Велев подождать, Виринея Паскудница поставила подсвечник на стол и загремела ключами.
Ага! Значит, здесь все-таки кое-что запирается.
Вытащив из кладовки складную жаровню, старуха с неким торжеством вручила ее постояльцу, не забыв пояснить:
– Две аспры в день.
– Ну… не очень дорого.
– И еще столько же – за уголья.
– Да-а, – выгребая из очага мерцающие синие угли, негромко протянул Лешка. – Выходит, соврал мне Терентий-плотник, не было у старика Созонтия никакой жаровни!
– Это какой такой Терентий? – заинтересовалась бабка.
– Такой, на поросенка похожий, губастик, – охотно пояснил Алексей. – Я, кстати, не так давно видел, как он из каморки Созонтия выходил.
– Это когда ж ты видел?!
– Да не вспомню уже… О! Незадолго до того, как Созонтий пропал. Может, уехал куда?
– Может, и уехал. – Виринея равнодушно пожала плечами. – Хотя – заплатил недавно за неделю вперед.
– Ну, спасибо за жаровню, – встав, поблагодарил жилец. – Утром занесу деньги.

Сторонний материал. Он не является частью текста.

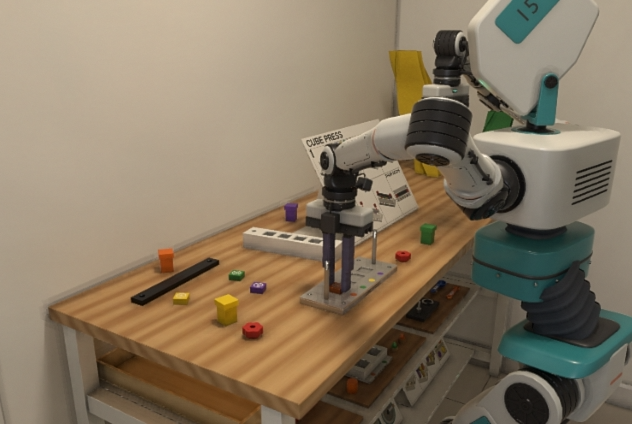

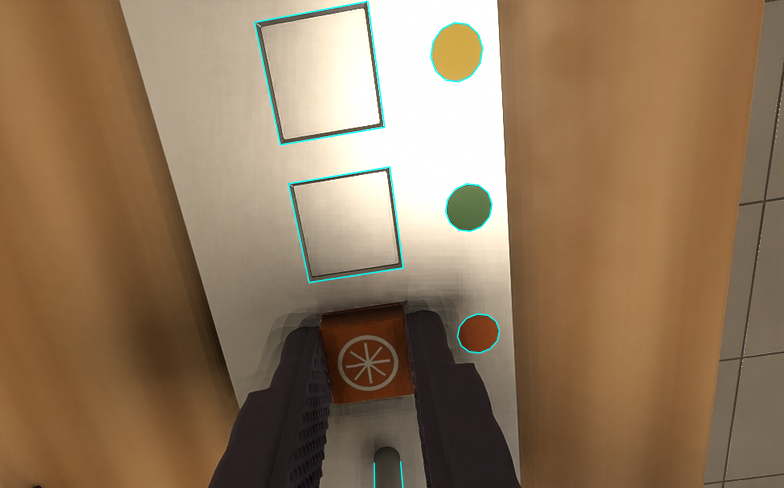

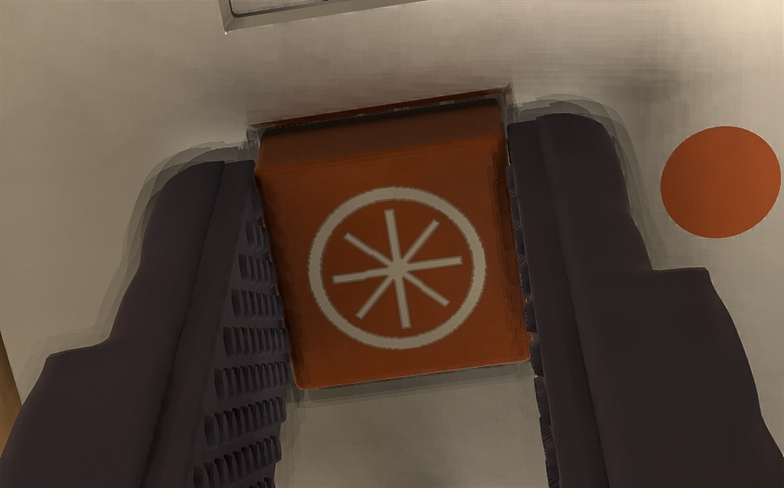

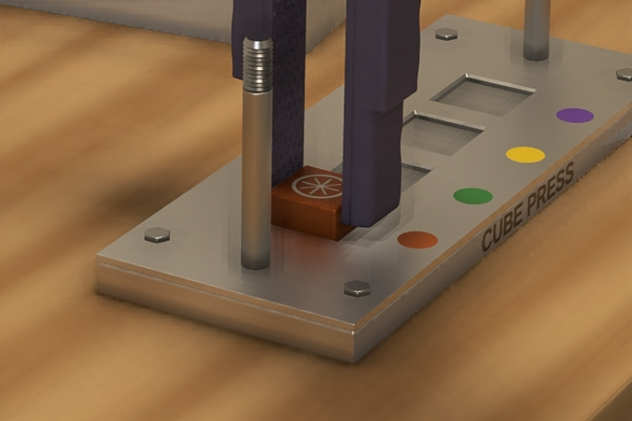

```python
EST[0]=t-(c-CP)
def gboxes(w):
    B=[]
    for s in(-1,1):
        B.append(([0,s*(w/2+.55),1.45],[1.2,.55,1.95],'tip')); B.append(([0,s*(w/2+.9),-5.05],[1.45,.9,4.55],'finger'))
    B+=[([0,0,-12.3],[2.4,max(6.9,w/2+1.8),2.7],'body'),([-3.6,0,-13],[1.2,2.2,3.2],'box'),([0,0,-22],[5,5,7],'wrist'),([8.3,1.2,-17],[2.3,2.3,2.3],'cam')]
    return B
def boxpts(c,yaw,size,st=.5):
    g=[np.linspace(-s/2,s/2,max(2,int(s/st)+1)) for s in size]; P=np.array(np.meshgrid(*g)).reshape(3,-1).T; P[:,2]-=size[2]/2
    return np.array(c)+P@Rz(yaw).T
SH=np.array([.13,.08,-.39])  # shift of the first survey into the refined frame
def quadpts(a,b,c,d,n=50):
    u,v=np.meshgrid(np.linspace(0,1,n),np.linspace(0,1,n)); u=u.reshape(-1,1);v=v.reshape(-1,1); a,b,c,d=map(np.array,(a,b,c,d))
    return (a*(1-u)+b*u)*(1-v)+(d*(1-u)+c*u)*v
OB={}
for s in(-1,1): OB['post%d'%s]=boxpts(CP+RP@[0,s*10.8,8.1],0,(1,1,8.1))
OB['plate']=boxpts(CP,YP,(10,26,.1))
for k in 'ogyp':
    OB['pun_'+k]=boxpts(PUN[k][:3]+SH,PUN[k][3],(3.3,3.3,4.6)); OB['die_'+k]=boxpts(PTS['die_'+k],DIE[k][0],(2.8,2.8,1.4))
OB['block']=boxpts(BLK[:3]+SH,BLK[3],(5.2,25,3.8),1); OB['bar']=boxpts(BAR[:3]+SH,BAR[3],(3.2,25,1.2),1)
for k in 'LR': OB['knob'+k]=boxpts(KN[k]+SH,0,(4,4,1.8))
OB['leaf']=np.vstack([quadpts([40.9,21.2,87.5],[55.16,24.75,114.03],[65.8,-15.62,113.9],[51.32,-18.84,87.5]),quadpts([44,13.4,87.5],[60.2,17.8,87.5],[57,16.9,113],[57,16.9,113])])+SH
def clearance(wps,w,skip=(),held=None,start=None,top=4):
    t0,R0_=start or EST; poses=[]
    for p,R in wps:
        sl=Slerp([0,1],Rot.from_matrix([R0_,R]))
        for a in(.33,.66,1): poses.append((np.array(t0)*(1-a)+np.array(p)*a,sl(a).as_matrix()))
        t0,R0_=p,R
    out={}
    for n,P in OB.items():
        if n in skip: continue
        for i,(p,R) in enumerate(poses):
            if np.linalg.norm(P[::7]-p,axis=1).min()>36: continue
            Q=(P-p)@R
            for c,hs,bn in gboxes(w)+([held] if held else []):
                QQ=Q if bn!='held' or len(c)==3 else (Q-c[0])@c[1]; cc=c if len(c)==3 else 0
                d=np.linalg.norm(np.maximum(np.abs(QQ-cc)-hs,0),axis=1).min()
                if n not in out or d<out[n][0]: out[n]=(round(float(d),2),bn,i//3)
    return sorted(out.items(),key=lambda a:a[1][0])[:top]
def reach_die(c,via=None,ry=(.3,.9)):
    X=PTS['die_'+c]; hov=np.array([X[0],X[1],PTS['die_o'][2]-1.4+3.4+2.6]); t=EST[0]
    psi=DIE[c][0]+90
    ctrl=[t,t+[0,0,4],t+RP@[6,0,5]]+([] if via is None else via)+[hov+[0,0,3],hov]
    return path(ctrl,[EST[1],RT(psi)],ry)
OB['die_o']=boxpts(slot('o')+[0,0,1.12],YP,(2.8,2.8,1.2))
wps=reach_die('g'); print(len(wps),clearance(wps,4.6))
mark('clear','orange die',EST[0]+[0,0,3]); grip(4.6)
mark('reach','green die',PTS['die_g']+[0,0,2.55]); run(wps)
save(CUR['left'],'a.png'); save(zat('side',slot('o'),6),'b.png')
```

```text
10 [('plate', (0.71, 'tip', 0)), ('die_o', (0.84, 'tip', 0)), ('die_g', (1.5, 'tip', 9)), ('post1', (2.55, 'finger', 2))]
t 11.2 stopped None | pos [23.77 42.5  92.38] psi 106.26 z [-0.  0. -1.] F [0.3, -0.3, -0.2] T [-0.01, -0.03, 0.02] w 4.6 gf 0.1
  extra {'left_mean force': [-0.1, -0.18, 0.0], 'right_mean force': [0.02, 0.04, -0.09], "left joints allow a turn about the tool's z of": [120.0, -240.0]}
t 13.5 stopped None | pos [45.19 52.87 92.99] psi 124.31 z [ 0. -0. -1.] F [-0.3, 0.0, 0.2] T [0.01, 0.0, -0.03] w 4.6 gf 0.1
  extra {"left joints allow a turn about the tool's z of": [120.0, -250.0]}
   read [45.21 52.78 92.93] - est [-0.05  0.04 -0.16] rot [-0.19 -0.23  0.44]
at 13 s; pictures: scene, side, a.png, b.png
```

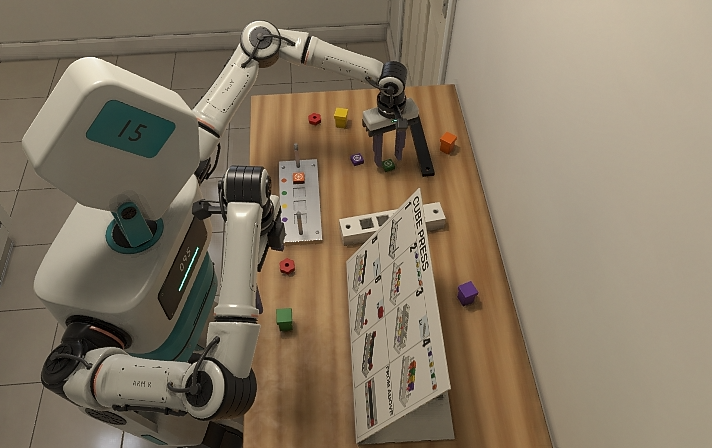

– Смотри, не забудь! – бабка махнула рукой и, когда Лешка уже подошел к лестнице, добавила нарочито безразличным тоном: – Так, стало быть, ты Терентия-плотника у каморки старика видел?
– Да видал.
– Не ошибся? Не спутал?
– Да нет, не спутал.
Вернувшись к себе, старший тавуллярий засунул не очень-то и нужную ему жаровню под кровать и хрипловато рассмеялся. Ага! Клюнула бабка! Теперь, не сегодня-завтра, снова объявится господин Николай с вопросами. Ну, не может такого быть, чтобы Виринея Паскудница ему не стучала – Николай хоть и мздоимец и тот еще хмырь, но – по-первому впечатлению, не так уж и глуп. Значит, будем ждать. Будем.
Ждать пришлось недолго. Представитель местного отделения секрета явился уже буквально на следующий день, ближе к вечеру. Не чинясь – на этаже все равно никого не было – заглянул к Алексею в комнату:
– Бог в помощь! Поговорим?
– А, Николай! Заходи, заходи, гостем будешь! Садись вот, сейчас спущусь, вина принесу… Что такой кислый? На службе неприятности?

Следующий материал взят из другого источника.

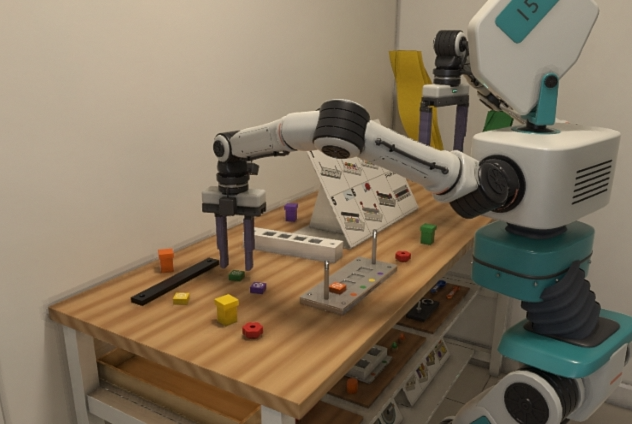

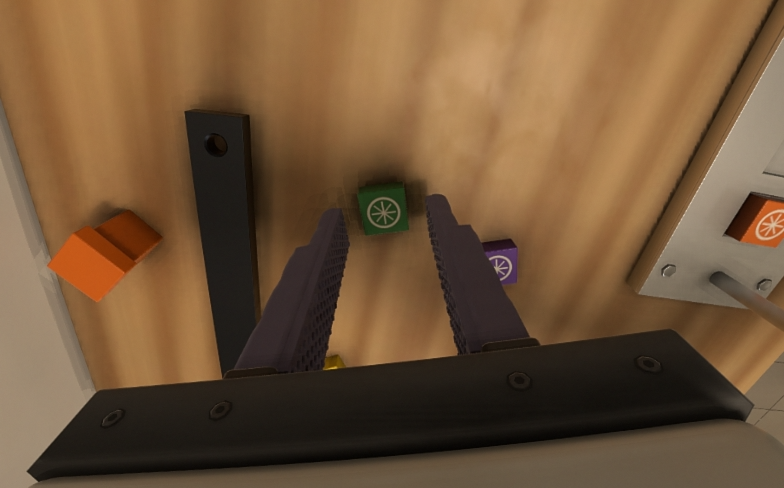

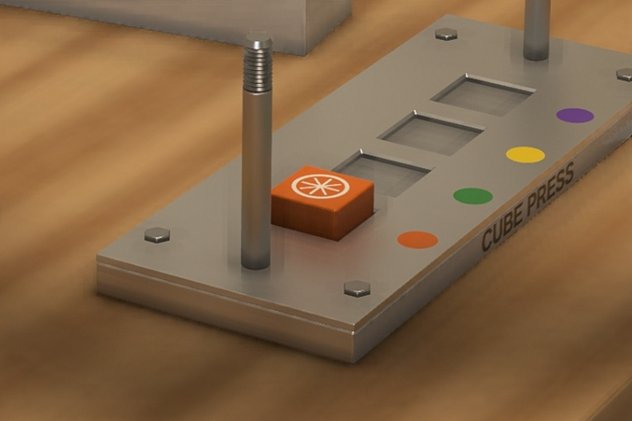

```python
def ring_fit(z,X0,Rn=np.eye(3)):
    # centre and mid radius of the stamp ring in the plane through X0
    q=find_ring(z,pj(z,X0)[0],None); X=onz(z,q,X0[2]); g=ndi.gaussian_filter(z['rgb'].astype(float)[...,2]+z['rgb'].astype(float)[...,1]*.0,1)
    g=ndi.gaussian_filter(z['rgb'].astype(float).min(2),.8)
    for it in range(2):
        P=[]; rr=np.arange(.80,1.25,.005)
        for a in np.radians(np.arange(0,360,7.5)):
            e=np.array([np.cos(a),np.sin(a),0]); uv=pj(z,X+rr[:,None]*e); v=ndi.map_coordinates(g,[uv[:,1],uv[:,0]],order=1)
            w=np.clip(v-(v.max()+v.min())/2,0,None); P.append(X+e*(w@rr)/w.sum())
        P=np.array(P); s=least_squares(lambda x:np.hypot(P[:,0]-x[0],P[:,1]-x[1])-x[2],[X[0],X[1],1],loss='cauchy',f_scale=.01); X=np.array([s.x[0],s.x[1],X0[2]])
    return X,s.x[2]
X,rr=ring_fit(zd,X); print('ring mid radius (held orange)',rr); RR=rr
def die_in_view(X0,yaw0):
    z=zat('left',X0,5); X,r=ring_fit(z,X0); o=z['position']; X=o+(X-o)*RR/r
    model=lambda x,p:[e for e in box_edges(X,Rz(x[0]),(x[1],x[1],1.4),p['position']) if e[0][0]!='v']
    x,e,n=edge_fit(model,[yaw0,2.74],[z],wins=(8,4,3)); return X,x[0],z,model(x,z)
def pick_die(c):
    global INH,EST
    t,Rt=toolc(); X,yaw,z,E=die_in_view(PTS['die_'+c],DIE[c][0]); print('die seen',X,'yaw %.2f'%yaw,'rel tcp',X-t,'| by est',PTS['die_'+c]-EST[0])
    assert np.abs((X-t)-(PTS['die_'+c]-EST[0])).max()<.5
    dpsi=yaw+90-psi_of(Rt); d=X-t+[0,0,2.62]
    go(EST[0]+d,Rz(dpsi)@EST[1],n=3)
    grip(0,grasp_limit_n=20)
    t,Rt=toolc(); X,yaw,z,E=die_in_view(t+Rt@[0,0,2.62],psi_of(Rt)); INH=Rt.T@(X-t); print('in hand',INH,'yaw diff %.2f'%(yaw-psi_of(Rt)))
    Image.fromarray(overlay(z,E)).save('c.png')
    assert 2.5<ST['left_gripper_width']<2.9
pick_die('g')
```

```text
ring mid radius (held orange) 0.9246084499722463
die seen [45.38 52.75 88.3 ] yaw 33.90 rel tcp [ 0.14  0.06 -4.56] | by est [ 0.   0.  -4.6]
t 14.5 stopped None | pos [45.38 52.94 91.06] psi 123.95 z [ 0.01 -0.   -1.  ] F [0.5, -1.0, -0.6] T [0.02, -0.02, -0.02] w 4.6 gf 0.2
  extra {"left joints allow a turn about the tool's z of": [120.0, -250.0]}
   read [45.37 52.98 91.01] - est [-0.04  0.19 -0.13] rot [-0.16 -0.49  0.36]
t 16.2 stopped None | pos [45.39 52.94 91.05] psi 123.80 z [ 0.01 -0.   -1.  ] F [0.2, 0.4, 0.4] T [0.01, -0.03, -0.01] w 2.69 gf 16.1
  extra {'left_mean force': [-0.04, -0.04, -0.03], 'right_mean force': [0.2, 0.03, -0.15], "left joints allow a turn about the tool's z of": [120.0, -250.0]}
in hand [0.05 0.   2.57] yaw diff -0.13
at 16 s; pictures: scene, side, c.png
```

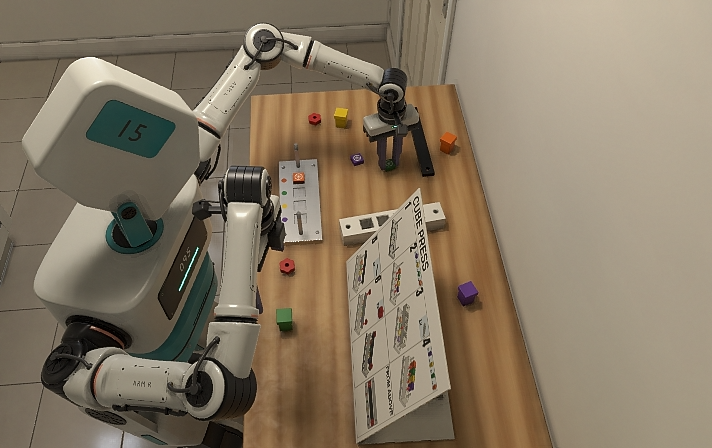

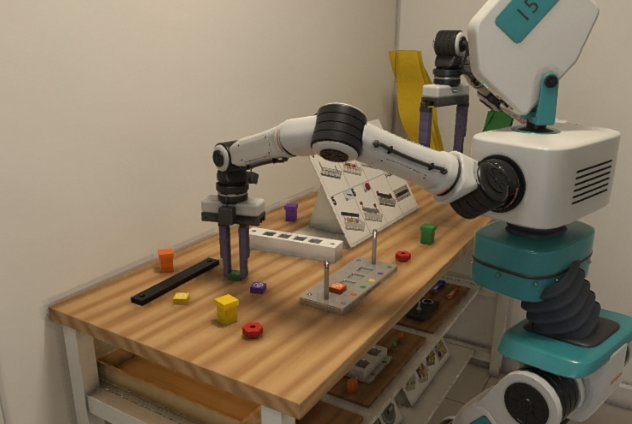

– Слушай, Алексий… ты плотника одного, Терентия, хорошо знаешь? Он сосед твой, этажом ниже живет.
– Терентия? Так я его, к слову сказать, и совсем не знаю. Ну, в лицо только.

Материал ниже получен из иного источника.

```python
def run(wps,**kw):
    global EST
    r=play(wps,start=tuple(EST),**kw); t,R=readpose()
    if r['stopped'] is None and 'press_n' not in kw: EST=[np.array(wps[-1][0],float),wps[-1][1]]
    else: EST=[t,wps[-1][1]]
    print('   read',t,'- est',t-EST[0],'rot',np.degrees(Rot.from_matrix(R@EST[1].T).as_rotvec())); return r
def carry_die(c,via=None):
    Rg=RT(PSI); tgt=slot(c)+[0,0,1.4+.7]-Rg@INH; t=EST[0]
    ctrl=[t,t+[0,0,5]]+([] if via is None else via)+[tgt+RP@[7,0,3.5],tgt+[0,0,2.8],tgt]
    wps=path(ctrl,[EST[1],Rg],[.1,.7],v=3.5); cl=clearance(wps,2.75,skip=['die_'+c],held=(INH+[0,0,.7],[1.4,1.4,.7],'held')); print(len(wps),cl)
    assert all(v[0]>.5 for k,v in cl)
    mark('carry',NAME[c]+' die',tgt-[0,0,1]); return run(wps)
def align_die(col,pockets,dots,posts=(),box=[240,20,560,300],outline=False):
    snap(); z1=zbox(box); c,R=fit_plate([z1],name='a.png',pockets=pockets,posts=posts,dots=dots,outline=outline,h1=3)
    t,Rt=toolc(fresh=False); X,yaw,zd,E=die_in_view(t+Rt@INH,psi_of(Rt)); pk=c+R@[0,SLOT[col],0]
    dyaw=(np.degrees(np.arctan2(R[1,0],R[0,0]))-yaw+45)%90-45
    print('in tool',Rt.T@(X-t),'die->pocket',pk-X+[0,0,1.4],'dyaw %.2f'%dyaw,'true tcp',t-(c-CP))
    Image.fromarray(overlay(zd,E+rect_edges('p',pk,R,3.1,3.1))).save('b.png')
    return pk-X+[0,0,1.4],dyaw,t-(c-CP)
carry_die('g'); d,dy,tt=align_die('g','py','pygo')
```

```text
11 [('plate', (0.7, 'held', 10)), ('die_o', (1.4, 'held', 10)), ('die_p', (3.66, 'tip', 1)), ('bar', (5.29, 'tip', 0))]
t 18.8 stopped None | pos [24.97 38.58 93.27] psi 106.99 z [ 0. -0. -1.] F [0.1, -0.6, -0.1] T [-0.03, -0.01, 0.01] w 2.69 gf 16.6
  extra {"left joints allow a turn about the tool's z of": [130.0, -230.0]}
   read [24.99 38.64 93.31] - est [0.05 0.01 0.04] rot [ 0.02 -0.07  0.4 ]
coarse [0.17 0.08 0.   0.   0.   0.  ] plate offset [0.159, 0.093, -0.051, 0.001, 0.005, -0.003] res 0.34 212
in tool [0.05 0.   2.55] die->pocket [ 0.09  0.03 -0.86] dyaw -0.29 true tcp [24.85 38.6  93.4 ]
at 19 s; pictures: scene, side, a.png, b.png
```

– Говорят, ты его видал выходящим из комнаты старика Созонтия? – решительно поинтересовался гость. – Вспомни-ка поточнее – когда именно это было?
Лешка задумчиво поскреб затылок:
– Да третьего дня еще.
– А подрался ты с Терентием, значит, уже позже?!
Черт! Ну и старуха – уже и про драку доложила.
– Из-за чего драка-то вышла?
– Из-за девчонки, – смущенно отозвался Алексей. – Из-за чего же еще-то?
– Актрису не поделили? – усмехнулся Николай. – И в самом деле – хороша девка. Ты ее представление видел?
– А как же! «Медею», кажется. Мне очень понравилось.
– Понравилось?! – Гость вдруг неожиданно расхохотался. – Да ты не то видел! Я имею в виду – не ту пьесу. Не «Медею», «Электру» нужно было смотреть… Впрочем, сейчас уже поздно, разве что весною теперь.
– А при чем тут весна, зима, осень? – не понял Лешка. – Какая разница, когда какую драму смотреть?
– Большая разница! – прищурив с некоторой скабрезностью левый глаз, Николай хохотнул и пояснил: – Весной и летом труппа Мелезии – ну, так эту актрису зовут, соседку твою – ставят «Электру». Приглашают танцовщиц и они – а с ними и Мелезия – танцуют голышом! Знаешь, сколько народу посмотреть приходит?